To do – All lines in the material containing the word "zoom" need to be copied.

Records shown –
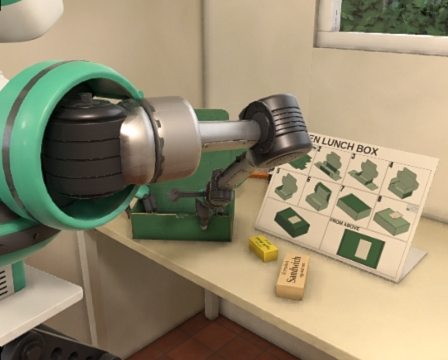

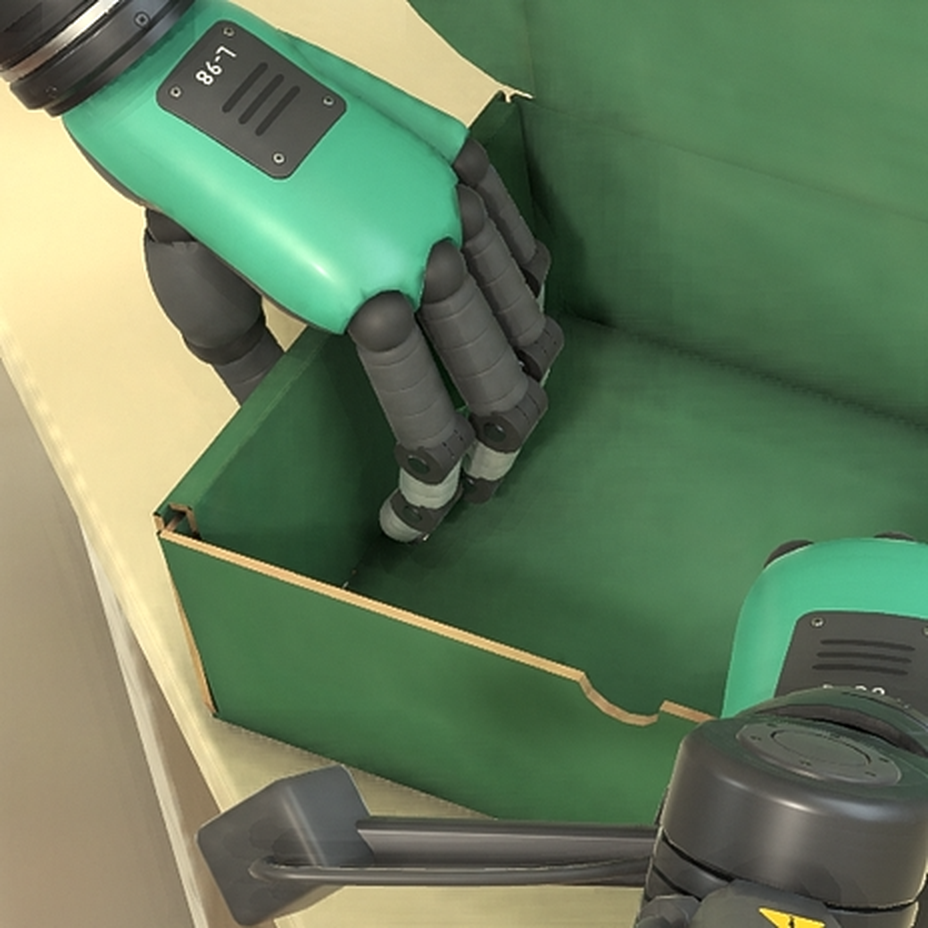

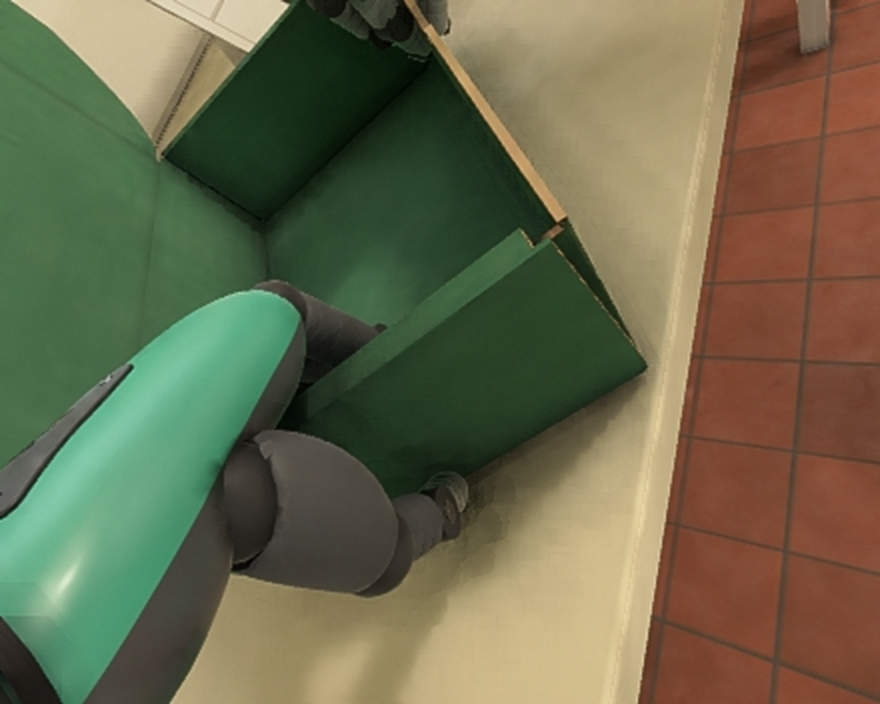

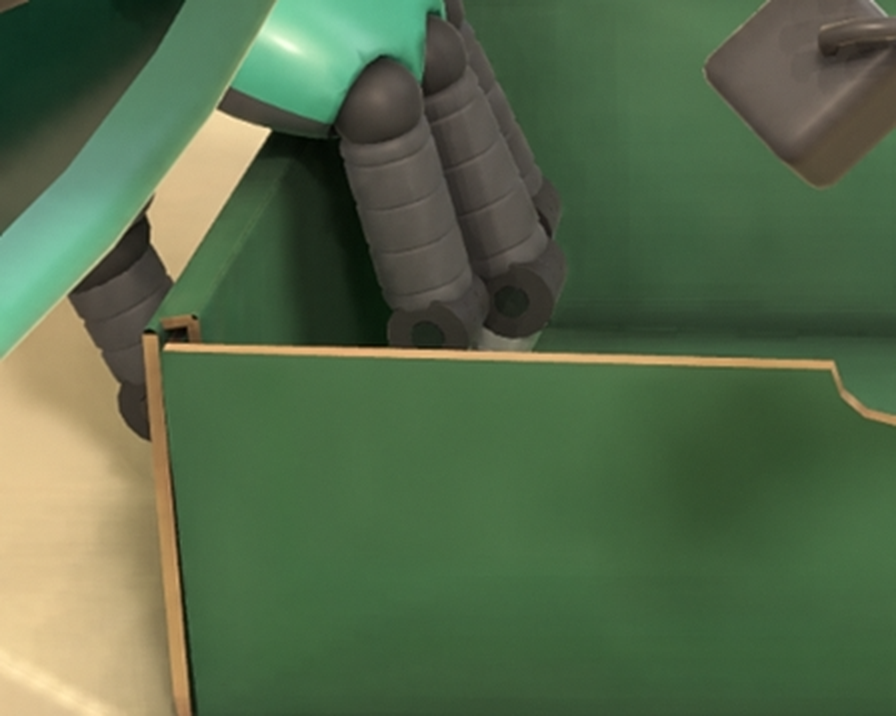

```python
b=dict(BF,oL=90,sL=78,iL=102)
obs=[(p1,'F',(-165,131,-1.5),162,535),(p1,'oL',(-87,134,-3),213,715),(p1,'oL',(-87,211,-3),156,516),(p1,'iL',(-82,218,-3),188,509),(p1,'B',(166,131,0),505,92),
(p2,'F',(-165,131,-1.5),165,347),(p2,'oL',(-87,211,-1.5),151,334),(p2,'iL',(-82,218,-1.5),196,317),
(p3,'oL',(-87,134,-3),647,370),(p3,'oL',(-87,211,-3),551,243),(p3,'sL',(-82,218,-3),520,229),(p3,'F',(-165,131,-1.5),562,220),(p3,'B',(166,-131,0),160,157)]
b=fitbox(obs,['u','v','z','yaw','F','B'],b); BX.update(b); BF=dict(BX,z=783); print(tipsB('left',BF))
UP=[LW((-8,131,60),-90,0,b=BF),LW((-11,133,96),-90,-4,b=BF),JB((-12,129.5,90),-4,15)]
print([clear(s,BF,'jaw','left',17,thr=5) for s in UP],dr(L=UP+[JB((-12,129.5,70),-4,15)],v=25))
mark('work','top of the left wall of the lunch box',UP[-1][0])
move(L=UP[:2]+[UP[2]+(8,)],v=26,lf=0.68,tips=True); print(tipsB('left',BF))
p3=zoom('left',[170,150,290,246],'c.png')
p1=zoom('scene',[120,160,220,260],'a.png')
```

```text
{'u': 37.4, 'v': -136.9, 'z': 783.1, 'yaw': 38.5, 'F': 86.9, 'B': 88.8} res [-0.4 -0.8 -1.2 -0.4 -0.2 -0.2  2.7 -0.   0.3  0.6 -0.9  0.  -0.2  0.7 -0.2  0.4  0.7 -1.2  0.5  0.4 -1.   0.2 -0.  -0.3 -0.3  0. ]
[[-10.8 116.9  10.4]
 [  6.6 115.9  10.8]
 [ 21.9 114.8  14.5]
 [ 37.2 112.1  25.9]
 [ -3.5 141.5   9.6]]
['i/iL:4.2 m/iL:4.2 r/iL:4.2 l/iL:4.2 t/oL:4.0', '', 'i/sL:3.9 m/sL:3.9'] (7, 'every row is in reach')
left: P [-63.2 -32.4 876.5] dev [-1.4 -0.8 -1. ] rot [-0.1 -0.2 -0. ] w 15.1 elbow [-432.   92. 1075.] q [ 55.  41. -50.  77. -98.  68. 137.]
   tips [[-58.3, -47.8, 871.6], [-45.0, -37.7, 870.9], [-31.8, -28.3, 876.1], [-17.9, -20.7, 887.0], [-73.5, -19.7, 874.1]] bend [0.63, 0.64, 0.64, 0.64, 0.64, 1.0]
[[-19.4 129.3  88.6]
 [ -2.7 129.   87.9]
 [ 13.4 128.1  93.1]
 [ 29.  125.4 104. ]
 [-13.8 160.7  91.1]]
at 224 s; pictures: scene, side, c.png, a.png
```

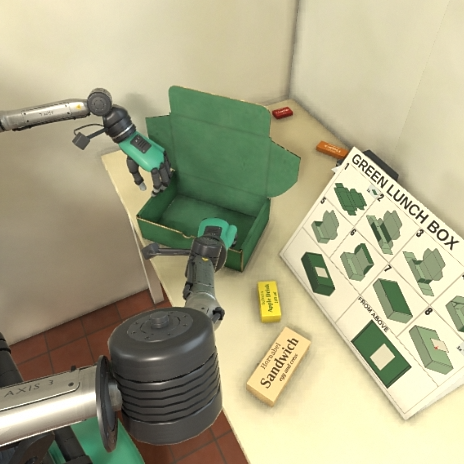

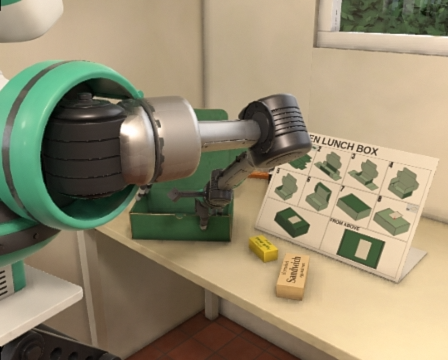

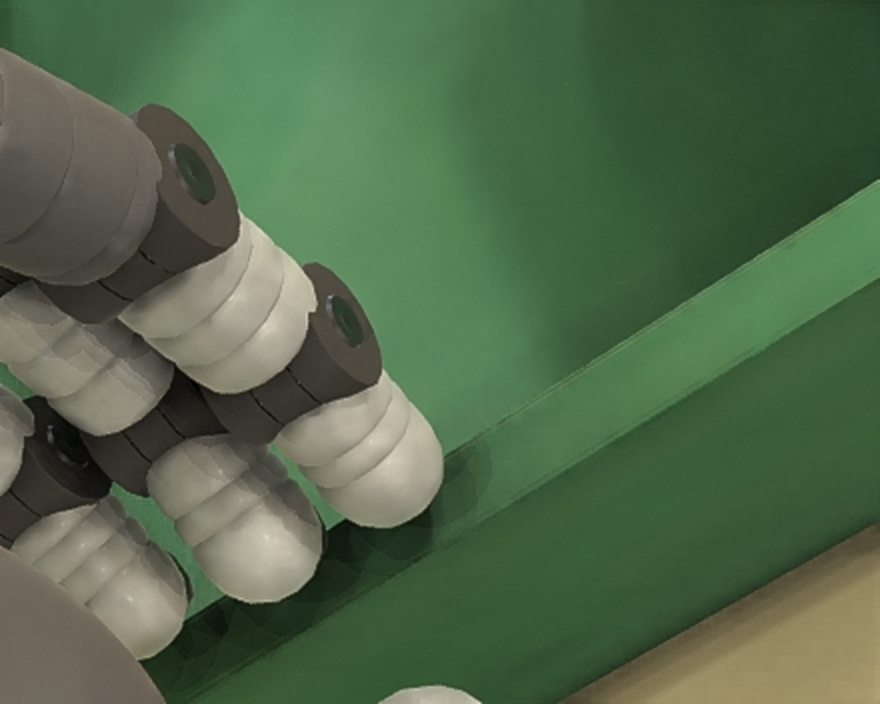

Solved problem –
p3=zoom('left',[170,150,290,246],'c.png')
p1=zoom('scene',[120,160,220,260],'a.png')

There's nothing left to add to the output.